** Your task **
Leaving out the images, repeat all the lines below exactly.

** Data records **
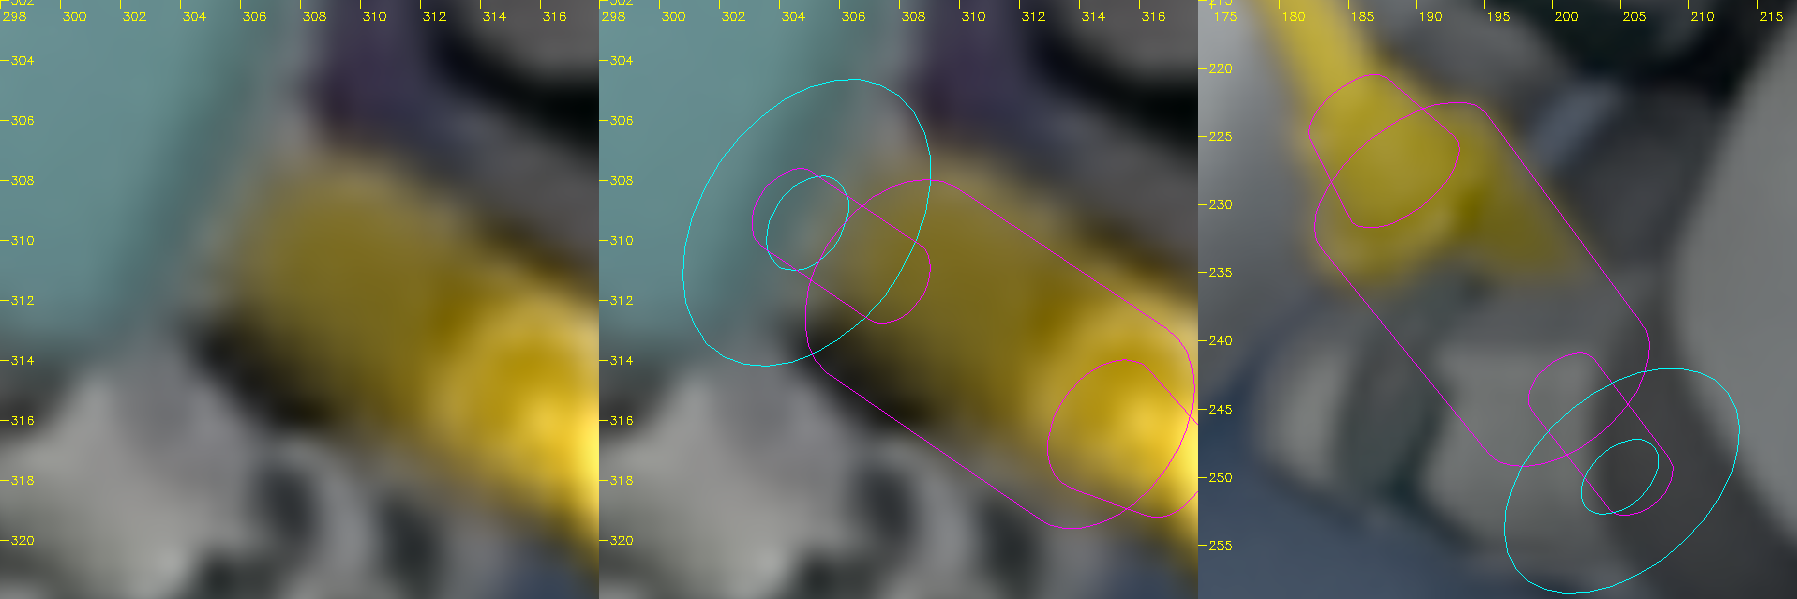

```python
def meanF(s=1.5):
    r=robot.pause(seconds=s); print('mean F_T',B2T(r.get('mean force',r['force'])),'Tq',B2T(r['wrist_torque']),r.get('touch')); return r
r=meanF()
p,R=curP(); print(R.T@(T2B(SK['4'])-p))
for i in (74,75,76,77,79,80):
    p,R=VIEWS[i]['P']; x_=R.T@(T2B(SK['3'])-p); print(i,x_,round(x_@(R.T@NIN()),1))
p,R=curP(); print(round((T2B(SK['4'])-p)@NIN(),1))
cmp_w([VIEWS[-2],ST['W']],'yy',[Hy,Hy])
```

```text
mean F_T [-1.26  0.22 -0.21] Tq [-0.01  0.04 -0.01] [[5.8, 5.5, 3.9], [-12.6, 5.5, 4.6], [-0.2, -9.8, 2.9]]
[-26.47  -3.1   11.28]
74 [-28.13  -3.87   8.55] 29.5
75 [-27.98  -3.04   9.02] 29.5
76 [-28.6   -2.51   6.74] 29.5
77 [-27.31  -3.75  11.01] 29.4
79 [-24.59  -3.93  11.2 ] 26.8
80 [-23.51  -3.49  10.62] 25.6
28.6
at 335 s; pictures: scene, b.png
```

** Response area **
```python
def meanF(s=1.5):
    r=robot.pause(seconds=s); print('mean F_T',B2T(r.get('mean force',r['force'])),'Tq',B2T(r['wrist_torque']),r.get('touch')); return r
r=meanF()
p,R=curP(); print(R.T@(T2B(SK['4'])-p))
for i in (74,75,76,77,79,80):
    p,R=VIEWS[i]['P']; x_=R.T@(T2B(SK['3'])-p); print(i,x_,round(x_@(R.T@NIN()),1))
p,R=curP(); print(round((T2B(SK['4'])-p)@NIN(),1))
cmp_w([VIEWS[-2],ST['W']],'yy',[Hy,Hy])
```

```text
mean F_T [-1.26  0.22 -0.21] Tq [-0.01  0.04 -0.01] [[5.8, 5.5, 3.9], [-12.6, 5.5, 4.6], [-0.2, -9.8, 2.9]]
[-26.47  -3.1   11.28]
74 [-28.13  -3.87   8.55] 29.5
75 [-27.98  -3.04   9.02] 29.5
76 [-28.6   -2.51   6.74] 29.5
77 [-27.31  -3.75  11.01] 29.4
79 [-24.59  -3.93  11.2 ] 26.8
80 [-23.51  -3.49  10.62] 25.6
28.6
at 335 s; pictures: scene, b.png
```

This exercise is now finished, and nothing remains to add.